Published : January 25 2012 at 18:37 ET

AAPL had a buyable gap up (BGU) in today's trade on a strong earnings report. In prior instances of gapping up on strong volume, AAPL failed to hold the low of the gap up day, even when giving a 2% undercut of the gap up day's low.

Here is its recent history of gap ups on big volume:

Its high volume gap up on 7/20/11 on strong earnings failed to hold due to a market than came apart in August 2011.

Its gap up on 4/21/10 failed to hold due to the flash crash of May 2010.

Its gap up on 10/20/09 failed to hold due to a weak market. The market then went higher but AAPL based for months.

Today's gap up is buyable because the market is in an uptrend that was confirmed today by strong action in leading stocks, strong price/volume action on the part of stock and commodity indices including precious metals at the Fed's announcement that rates would stay low through at least late 2014, extending its previous pledge by more than a year.

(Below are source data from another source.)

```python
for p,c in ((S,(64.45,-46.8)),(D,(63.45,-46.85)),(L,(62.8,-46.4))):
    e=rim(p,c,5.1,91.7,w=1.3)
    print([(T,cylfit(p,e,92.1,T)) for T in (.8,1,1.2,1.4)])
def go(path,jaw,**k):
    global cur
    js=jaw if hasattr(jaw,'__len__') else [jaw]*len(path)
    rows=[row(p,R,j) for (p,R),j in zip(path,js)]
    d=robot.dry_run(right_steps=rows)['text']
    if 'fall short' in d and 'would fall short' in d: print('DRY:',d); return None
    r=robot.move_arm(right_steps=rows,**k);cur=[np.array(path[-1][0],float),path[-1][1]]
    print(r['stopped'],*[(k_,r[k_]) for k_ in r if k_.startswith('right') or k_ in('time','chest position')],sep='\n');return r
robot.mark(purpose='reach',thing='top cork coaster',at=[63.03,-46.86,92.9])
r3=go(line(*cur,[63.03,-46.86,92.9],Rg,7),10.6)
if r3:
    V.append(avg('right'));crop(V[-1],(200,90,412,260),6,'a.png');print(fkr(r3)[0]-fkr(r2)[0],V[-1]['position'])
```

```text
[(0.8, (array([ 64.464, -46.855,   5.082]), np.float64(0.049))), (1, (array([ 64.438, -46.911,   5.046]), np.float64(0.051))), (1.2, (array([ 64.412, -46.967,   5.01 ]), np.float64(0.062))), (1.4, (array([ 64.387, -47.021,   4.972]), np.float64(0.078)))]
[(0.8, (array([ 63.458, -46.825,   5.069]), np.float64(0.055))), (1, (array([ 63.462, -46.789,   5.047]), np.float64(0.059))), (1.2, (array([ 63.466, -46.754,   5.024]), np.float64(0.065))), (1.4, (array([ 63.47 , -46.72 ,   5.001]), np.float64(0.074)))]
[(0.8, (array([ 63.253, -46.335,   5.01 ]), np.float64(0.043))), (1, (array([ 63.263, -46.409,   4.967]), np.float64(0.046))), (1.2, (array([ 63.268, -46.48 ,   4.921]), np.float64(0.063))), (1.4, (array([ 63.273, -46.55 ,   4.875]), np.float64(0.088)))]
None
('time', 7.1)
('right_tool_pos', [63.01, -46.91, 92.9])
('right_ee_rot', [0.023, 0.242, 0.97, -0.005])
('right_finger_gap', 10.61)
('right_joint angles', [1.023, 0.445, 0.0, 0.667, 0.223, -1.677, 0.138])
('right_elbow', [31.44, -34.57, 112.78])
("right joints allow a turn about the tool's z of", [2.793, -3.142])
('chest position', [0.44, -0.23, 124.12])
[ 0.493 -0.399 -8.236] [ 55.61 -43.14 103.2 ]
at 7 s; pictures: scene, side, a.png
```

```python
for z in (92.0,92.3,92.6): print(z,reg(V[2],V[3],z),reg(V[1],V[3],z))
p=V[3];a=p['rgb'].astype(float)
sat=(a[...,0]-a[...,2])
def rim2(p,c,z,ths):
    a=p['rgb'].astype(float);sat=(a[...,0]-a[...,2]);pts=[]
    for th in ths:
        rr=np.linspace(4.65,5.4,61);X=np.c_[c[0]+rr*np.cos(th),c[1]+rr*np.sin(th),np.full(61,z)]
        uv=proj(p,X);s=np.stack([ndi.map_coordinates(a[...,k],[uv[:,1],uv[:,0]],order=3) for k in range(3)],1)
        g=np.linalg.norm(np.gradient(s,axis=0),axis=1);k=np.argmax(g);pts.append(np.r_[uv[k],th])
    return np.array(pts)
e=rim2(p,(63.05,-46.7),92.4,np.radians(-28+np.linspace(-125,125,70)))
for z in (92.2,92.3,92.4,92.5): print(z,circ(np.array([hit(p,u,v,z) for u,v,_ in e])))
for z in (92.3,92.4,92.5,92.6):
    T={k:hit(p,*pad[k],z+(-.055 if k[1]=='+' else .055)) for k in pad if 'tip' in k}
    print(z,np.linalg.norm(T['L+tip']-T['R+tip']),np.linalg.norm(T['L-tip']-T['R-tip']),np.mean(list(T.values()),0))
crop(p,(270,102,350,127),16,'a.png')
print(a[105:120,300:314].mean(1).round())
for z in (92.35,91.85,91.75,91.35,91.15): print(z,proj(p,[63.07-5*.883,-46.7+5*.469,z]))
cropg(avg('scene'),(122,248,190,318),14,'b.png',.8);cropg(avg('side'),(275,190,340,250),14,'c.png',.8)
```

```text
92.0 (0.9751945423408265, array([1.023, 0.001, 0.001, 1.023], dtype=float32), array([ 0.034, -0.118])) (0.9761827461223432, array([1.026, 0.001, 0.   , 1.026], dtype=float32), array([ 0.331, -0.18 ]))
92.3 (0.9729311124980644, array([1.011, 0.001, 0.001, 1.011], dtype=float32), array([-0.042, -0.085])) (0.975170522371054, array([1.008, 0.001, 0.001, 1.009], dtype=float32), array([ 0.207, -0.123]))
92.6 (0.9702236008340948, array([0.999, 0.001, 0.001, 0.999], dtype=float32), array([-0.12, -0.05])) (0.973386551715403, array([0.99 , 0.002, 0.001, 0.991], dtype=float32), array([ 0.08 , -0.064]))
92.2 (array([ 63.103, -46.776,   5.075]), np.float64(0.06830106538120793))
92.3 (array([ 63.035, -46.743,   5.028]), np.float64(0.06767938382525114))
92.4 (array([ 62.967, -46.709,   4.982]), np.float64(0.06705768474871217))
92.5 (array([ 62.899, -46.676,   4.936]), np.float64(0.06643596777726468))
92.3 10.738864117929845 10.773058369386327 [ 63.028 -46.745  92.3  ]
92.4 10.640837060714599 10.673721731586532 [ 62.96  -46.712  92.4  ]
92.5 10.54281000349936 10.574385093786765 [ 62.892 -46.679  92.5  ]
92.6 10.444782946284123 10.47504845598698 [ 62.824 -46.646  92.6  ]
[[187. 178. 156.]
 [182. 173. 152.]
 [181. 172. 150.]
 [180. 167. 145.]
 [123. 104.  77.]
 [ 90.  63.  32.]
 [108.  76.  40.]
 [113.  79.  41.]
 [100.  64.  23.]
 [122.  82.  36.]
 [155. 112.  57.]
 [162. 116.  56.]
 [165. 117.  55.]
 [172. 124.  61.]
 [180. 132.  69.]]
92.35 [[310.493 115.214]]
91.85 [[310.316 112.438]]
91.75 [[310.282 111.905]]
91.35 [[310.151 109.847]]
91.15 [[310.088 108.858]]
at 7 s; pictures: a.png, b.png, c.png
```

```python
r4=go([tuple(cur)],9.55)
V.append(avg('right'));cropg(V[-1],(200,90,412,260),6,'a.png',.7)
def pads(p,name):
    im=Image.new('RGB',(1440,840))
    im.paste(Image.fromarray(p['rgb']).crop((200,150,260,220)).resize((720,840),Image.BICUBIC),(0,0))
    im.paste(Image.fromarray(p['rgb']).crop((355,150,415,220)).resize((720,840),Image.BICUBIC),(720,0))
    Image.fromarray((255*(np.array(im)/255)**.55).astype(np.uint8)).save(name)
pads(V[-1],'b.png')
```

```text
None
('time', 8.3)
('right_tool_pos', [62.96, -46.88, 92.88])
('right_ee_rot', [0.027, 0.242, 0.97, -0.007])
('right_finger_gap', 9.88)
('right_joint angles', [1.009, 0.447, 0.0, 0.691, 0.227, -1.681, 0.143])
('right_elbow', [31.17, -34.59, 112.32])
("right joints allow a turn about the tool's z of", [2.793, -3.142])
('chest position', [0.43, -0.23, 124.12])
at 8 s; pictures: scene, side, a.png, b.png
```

With tailwinds at its back, AAPL is a proven leader and should continue to lead.

Some members may wish to use a 2% undercut of today's low at 434.8 as their stop.


SAVE had a pocket pivot (PP) in today's trade. SAVE provides deep discount airfare. Industry group rank is 34th out of 202 groups. Earnings and sales have strongly accelerated over the last few quarters. Institutional sponsorship has climbed steeply over the last 2 quarters. Overall rating is 95.